I woke up slowly though. It was another whole year before I found my way fully back to music. When I started my new job at the Middle School where I was once in band myself – at first, I avoided the Band Room when I could. I was no longer fast forwarding through musical parts of TV shows or movies, and I occasionally was listening to the radio while I was in the car – but I was still actively avoiding emotional or personal music connections. When you wake up from a long sleep or heal from deep wounds you move slowly at first. Before you heal, you get medicine or take painkillers so that your pain doesn’t overwhelm your body and you can heal while being numb enough to tolerate life. Over time, burns callous over, and you grow new skin and old wounds don’t hurt anymore. The first step in the process for me was music creeping back into the background of my life unnoticed and serving as” just music”/neutral background noise. Slowly, it started becoming an occasional conscious choice again – and eventually back to what it is now – a joyful and cathartic necessity pulsing through my life – just like the air in my lungs.

Now, I have a newfound love for and a rejuvenated relationship with music. I have an amazing job that I love and a healthy, joyful relationship with a man that loves and respects me. Not only is he as passionate about music as I am – but we have made new and special memories with a fresh and exciting soundtrack. We have our own awesome and mutual musical experiences together. As a Chicago House Music enthusiast, he’s introduced me to new music that I’d never heard, creating a vibe that is exciting and fresh and fun. We went to DJ Collete’s birthday party at Smart Bar, danced to Tchami at the iconic Club Space in Miami, went on a behind the scenes tour of Paisley Park in Minneapolis and saw Prince’s shoe collection and held his SuperBowl guitar (basking in the eternal presence of one of the greatest musicians to ever live), we do silly dances while making dinner, and we watch old Talking Heads, David Bowie, Ramones, and Queen concerts while cuddled up happily on the couch.

Music is freeing and fun and fresh again. For the most part, even the artists that were the most connected to my relationship with my ex-husband are basically back in my constant rotation. While there are some songs that bring back a sharp twinge of sadness for me and that I don’t choose to listen to voluntarily anymore (Green Day’s ‘Ordinary World‘ that we danced to at our wedding; or Yaz’s ‘Only You‘ that was considered ‘our song’ for most of our relationship; or other songs that we’d had a special connection to) – but I no longer actively avoid them either. My ability to be spiritual and feel connected to the universe has returned. My world is no longer silent and painful – but rather is full of music and emotion again.
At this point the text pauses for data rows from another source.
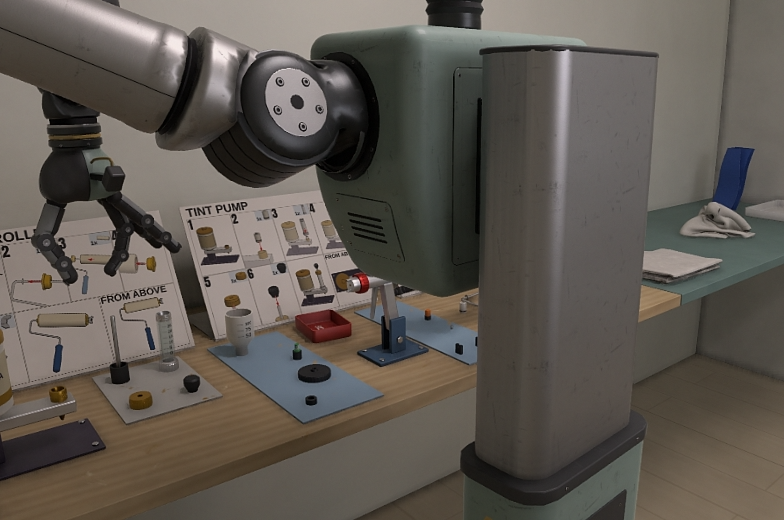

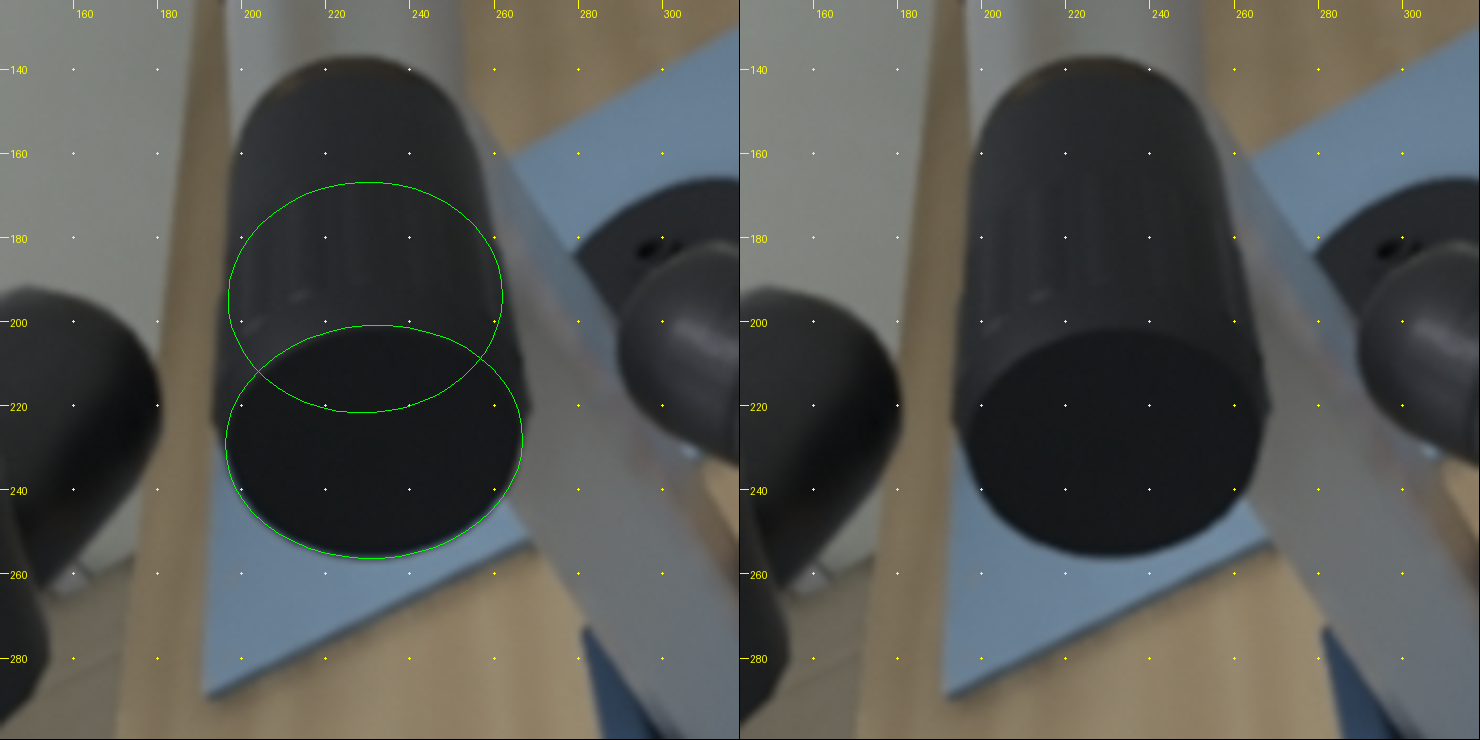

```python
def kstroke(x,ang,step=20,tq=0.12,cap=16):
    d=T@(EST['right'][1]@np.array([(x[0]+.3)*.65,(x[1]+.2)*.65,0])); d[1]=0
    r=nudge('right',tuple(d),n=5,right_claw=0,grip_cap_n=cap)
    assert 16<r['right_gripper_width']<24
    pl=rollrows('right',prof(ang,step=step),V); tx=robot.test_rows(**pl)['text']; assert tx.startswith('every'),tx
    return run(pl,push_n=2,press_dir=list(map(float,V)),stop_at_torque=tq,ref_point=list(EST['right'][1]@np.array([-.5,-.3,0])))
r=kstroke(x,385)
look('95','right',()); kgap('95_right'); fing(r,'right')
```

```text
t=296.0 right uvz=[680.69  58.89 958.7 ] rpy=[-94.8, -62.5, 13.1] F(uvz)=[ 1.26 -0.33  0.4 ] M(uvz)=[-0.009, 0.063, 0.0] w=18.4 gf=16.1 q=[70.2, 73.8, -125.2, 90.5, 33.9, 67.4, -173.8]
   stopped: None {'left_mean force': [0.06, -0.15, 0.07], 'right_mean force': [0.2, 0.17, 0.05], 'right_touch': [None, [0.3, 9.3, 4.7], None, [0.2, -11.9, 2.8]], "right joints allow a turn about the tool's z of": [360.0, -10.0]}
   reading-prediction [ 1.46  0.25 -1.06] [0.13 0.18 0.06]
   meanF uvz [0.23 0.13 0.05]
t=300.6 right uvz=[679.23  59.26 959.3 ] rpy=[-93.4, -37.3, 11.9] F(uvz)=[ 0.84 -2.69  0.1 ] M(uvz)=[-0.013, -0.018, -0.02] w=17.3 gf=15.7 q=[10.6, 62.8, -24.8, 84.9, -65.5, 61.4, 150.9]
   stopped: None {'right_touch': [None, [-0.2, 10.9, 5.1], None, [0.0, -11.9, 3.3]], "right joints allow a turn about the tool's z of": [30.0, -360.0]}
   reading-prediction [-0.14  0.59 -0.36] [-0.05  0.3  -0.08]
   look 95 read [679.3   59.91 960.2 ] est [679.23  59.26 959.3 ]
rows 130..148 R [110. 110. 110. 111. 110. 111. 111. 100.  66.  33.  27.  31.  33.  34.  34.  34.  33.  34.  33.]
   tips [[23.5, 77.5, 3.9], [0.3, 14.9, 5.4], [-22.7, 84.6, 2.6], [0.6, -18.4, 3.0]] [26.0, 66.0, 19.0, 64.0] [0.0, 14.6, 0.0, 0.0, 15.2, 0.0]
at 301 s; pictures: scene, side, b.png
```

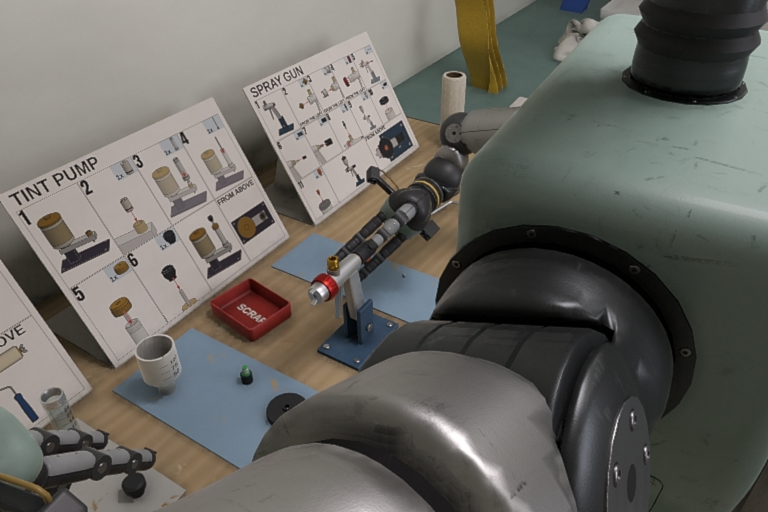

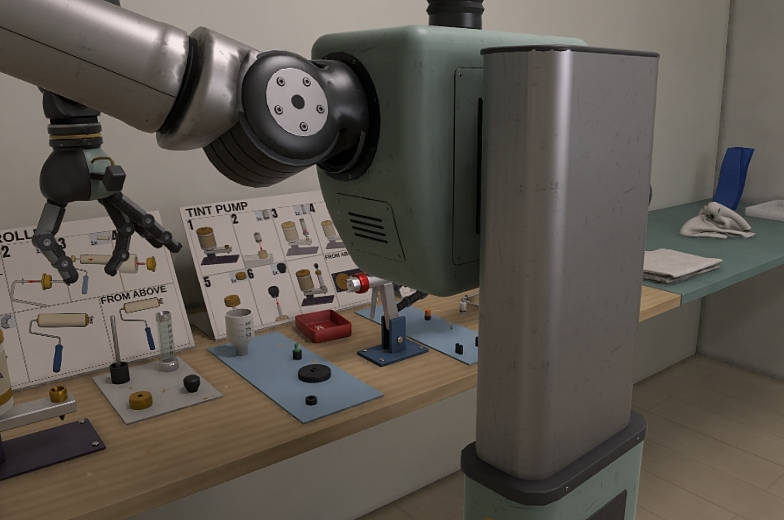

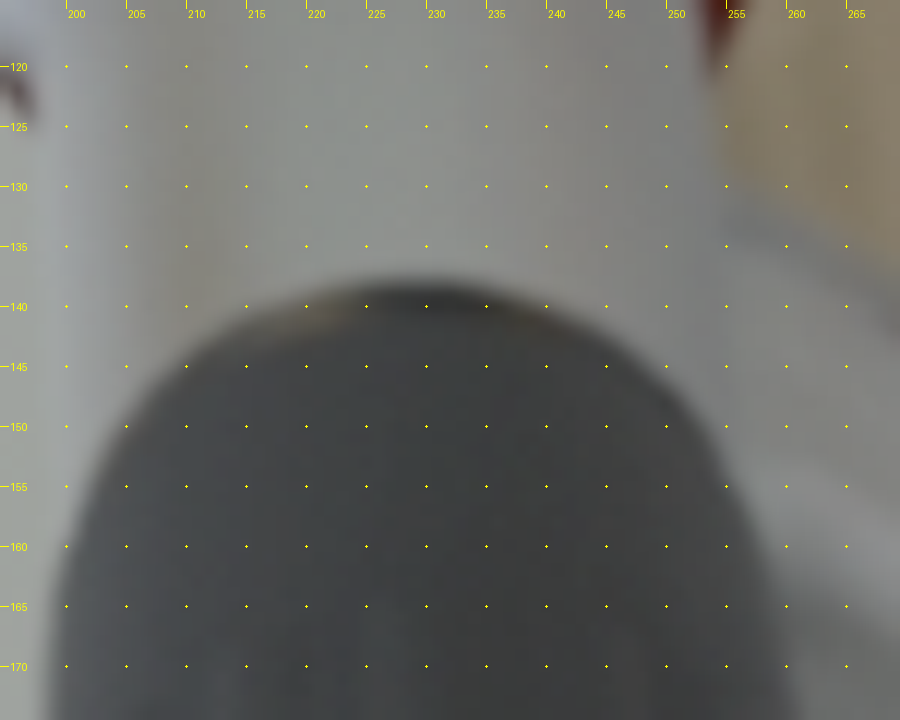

Instead of draining me, it now energizes me and powers me. Not only do I want to listen to my old favorites, but I want to discover new favorites and feel an energy that I haven’t had in a long time. The next time someone asks me what I’ve been listening to, my answer will be a stark difference from the ‘silence’ of 2020-21. (Unless I’m referring to the song the Sounds of Silence by Simon & Garfunkel which I have been listening to on the first edition Concert in the Park vinyl that my man bought me for my birthday – because I’ve definitely been spinning that lately) In fact, the current playlist will be long and varied and full of options – just like whatever the future may have in store.